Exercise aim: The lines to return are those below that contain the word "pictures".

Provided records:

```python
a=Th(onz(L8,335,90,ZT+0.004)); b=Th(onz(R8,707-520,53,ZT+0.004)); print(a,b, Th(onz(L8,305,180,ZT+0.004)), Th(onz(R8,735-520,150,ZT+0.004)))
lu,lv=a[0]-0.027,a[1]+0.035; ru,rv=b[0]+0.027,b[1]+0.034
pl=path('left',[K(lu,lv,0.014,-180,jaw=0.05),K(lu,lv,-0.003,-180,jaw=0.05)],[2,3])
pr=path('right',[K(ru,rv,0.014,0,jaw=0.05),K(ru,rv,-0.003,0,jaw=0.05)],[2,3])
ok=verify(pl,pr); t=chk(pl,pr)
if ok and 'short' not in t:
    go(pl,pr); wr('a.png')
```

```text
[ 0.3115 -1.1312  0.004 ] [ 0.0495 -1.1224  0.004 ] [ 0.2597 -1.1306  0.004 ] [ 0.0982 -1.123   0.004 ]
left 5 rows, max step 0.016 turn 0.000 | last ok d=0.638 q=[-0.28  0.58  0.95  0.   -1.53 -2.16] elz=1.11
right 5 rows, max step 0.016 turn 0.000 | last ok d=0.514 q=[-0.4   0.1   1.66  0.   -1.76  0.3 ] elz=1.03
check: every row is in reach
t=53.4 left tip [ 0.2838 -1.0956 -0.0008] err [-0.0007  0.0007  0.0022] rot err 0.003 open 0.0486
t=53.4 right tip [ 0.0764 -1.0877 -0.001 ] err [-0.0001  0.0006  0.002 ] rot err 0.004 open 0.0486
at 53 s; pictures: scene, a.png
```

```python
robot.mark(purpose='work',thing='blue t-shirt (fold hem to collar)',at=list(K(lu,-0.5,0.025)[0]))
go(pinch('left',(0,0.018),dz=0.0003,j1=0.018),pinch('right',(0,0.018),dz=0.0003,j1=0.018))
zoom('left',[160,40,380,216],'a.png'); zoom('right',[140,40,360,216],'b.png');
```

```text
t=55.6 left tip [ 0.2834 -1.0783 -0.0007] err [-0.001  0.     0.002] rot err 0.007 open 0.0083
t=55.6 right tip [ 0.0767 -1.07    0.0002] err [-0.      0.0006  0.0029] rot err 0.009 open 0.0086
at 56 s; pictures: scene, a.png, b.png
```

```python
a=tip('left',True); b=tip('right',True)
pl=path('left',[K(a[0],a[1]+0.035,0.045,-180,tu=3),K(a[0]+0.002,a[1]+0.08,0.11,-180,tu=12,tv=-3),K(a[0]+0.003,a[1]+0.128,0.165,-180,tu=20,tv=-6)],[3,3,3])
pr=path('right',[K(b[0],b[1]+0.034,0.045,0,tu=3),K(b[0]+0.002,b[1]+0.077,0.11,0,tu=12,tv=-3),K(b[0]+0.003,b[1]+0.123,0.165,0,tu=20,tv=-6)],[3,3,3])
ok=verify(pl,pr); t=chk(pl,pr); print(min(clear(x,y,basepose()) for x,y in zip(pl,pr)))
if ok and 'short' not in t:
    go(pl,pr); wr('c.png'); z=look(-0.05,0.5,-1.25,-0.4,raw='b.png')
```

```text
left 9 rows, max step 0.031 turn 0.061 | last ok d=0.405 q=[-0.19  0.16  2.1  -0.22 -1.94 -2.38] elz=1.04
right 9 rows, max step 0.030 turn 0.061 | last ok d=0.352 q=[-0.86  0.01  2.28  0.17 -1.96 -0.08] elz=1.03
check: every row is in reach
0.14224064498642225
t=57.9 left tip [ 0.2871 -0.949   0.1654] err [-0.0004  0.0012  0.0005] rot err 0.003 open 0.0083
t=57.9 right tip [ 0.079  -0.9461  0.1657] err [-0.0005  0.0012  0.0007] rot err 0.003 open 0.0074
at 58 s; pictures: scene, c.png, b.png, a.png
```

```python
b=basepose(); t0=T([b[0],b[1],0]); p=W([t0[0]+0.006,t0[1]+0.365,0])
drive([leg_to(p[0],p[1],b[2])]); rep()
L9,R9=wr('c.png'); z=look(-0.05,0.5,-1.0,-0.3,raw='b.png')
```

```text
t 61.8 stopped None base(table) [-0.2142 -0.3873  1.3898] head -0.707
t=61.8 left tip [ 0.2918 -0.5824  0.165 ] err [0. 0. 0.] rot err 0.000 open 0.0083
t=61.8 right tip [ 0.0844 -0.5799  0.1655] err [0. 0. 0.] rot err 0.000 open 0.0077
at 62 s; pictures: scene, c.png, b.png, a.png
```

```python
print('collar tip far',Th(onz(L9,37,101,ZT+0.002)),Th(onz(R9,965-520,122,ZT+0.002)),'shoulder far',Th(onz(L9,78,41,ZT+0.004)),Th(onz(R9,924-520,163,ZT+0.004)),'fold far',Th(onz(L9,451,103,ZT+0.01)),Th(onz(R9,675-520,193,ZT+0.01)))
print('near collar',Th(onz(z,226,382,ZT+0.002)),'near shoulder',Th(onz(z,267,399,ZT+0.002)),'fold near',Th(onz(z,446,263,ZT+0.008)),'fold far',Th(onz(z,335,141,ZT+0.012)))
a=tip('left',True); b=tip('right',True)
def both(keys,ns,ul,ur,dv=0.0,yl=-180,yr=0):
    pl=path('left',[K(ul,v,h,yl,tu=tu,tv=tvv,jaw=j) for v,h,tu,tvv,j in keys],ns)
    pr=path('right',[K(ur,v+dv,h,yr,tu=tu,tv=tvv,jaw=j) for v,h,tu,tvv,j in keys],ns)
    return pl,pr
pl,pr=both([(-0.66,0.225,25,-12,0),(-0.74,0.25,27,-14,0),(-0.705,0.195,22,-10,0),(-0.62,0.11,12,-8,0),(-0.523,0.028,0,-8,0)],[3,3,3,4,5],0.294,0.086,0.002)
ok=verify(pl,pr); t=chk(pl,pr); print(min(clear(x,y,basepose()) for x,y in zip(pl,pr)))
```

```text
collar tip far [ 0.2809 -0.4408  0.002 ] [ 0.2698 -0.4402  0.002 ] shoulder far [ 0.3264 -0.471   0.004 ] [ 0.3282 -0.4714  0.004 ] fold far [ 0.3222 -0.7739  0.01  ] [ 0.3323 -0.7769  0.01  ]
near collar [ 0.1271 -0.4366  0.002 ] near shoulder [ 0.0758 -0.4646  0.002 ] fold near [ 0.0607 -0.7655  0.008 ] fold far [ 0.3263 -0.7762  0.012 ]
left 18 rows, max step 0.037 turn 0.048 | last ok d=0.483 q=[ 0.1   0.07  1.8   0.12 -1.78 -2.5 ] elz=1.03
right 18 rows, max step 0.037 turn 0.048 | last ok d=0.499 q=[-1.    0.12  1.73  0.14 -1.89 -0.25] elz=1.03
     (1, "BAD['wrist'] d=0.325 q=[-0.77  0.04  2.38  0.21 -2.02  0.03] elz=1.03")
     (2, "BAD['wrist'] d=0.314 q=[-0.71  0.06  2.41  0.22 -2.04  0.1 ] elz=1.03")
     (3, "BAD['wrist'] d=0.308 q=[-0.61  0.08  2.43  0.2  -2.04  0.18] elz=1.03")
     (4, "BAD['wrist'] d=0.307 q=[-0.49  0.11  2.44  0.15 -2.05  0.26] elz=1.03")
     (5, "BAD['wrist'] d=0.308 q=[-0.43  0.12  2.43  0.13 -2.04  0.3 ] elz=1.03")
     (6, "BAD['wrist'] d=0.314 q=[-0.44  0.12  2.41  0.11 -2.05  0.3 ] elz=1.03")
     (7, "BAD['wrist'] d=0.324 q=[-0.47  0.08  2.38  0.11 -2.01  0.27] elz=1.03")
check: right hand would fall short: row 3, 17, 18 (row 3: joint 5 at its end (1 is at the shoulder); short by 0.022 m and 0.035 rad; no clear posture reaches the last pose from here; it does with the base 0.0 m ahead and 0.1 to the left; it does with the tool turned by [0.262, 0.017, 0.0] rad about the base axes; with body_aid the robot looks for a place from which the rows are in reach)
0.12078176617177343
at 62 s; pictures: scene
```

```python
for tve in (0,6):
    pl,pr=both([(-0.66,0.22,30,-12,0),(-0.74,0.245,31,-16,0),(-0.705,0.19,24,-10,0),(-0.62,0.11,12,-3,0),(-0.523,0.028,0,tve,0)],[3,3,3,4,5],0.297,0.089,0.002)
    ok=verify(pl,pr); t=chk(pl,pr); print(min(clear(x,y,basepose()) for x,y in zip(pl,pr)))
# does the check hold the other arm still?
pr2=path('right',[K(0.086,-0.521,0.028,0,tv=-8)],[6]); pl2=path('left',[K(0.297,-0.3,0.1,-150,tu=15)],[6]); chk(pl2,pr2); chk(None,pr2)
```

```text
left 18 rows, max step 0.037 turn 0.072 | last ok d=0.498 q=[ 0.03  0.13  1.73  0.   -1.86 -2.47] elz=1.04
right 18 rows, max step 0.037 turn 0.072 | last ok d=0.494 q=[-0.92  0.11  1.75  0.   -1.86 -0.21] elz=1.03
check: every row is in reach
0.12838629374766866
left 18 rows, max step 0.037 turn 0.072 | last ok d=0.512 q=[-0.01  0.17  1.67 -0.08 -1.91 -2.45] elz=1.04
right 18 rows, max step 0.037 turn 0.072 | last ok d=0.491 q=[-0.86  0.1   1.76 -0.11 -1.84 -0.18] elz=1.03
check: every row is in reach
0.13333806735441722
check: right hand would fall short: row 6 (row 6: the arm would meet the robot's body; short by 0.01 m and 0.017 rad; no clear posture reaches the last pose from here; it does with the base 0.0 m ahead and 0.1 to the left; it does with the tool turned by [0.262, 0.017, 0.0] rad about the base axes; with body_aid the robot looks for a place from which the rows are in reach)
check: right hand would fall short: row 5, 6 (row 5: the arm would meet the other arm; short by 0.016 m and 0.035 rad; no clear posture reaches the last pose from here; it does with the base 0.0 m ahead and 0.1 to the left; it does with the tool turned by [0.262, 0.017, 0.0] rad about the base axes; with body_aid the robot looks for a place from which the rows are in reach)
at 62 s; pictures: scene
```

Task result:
at 53 s; pictures: scene, a.png
at 56 s; pictures: scene, a.png, b.png
at 58 s; pictures: scene, c.png, b.png, a.png
at 62 s; pictures: scene, c.png, b.png, a.png
at 62 s; pictures: scene
at 62 s; pictures: scene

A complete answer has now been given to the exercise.